Uniform convergence - Series of functions

[estro]

Homework Statement

$$\mbox{Check whether } \sum_{n=0}^\infty \frac {1}{e^{|x-n|}} \mbox{ is uniform convergent where its normaly convergent}$$

The Attempt at a Solution

$$\mbox{I choose } \epsilon = 1/2$$

$$a_n=\frac {1}{e^{|x-n|}}\ ,\ b_n= \frac {1}{n^2}$$

$$\lim_{n\rightarrow\infty} \frac {a_n}{b_n}=0\ \Rightarrow\ \sum_{n=0}^\infty a_n \mbox{ is convergent for all x \in R.}$$

$$f_k(x)=\sum_{n=0}^{k} a_n\ ,\ f(x)=\lim_{k\rightarrow\infty} \sum_{n=0}^{k} a_n$$

$$x_n=n\Rightarrow\\sup_{x_n \in R} |f_k(x_n)-f(x_n)|\geq\sum_{n=k+1}^\infty \frac {1} {e^{|n-n|}}=1>\epsilon\ \Rightarrow \mbox{ is not uniformly convergent \inR}$$

What do you think?
[I left out technical details to present my idea more clearly.]

 

[kurt.physics]

Your attempt at a solution is incorrect. The given series is not uniformly convergent, since there exist points x for which the series does not converge uniformly.
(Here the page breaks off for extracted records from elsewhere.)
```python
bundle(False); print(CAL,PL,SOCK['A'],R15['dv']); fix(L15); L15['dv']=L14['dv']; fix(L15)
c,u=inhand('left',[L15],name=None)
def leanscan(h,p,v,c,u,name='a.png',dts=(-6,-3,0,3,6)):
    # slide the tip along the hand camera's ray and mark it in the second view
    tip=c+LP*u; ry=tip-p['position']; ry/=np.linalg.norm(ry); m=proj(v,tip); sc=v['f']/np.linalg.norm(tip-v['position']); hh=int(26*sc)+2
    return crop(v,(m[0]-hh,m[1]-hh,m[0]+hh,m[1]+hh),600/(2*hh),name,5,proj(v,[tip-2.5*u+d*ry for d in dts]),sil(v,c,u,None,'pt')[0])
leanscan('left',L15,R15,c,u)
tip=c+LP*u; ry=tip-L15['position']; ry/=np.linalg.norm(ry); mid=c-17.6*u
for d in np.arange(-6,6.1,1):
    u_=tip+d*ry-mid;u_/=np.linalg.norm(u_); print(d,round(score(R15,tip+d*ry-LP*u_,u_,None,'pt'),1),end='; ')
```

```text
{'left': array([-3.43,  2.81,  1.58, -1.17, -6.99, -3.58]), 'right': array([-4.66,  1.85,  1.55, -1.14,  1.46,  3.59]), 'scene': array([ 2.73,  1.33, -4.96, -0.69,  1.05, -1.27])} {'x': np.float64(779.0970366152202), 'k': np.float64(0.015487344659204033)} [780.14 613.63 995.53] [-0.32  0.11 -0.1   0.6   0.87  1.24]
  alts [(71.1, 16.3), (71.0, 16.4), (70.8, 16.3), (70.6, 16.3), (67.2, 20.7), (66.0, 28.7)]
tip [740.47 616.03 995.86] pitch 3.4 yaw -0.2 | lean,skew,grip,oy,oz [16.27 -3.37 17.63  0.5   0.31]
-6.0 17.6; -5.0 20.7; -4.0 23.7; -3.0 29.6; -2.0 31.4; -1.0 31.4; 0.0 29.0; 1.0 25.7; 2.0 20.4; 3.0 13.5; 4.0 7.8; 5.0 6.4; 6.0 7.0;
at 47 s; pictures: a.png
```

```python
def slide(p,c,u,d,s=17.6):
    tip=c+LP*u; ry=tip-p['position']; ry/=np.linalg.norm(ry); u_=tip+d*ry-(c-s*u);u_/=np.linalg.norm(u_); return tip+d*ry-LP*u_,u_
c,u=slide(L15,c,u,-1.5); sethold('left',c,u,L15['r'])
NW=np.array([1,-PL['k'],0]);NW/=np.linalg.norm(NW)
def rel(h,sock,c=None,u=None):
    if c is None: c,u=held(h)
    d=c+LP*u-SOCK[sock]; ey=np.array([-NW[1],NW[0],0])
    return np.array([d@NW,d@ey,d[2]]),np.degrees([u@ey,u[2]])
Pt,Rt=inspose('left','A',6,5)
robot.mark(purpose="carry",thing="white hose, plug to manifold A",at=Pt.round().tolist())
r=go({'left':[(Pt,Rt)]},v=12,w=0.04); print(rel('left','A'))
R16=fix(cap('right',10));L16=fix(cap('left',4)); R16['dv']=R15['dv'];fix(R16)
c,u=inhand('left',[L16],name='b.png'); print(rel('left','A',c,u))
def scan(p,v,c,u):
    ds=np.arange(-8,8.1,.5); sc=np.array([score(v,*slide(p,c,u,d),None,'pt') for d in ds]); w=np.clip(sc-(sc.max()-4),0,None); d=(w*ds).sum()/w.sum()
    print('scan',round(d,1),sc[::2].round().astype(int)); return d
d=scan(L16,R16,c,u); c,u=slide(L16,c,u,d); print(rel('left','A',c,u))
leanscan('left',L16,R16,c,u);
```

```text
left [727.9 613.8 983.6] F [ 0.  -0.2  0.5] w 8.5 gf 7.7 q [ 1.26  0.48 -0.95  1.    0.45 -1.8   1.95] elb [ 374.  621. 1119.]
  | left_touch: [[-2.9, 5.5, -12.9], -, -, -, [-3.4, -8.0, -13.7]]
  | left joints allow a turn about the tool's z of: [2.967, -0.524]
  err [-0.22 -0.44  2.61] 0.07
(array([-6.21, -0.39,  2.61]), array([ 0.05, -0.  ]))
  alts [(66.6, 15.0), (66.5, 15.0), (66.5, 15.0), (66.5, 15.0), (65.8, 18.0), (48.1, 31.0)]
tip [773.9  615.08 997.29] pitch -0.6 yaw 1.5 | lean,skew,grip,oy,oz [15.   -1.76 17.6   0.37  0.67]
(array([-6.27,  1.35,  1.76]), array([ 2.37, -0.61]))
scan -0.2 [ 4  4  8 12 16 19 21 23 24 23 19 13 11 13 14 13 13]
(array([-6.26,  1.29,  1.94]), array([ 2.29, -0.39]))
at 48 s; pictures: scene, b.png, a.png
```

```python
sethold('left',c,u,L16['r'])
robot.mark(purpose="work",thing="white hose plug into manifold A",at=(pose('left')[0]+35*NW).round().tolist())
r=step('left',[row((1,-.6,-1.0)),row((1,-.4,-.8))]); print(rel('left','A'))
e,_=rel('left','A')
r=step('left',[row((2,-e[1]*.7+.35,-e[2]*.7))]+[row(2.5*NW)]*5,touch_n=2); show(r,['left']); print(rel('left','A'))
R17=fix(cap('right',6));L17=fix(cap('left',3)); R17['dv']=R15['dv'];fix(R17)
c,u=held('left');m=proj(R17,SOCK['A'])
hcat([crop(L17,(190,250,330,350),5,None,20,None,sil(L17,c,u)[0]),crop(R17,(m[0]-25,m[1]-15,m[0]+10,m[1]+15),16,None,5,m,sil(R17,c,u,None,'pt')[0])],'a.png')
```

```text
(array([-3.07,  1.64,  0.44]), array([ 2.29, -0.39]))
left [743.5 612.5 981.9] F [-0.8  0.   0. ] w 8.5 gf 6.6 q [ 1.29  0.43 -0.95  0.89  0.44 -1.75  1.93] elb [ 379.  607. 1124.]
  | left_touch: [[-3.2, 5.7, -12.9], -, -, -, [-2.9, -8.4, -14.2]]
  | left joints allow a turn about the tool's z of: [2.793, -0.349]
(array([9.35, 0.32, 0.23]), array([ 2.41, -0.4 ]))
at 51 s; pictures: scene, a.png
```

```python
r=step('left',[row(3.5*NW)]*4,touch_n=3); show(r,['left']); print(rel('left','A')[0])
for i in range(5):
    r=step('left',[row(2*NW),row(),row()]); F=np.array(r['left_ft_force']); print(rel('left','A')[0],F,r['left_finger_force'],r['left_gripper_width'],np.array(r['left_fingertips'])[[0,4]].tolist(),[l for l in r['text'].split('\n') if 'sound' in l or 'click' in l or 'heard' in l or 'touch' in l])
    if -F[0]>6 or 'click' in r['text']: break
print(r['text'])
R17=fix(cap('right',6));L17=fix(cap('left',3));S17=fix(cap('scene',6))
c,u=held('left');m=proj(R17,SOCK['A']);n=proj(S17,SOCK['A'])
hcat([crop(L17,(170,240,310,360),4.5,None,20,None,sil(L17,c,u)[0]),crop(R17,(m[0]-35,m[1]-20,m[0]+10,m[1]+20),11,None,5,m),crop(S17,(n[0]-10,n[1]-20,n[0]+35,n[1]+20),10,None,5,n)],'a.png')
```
To show this, you should take an x such that the terms of the series oscillate in sign near x. For example, if x is an integer, then the series will have an alternating pattern of positive and negative terms near x. This means that the partial sums of the series will oscillate in sign, so the series does not converge uniformly.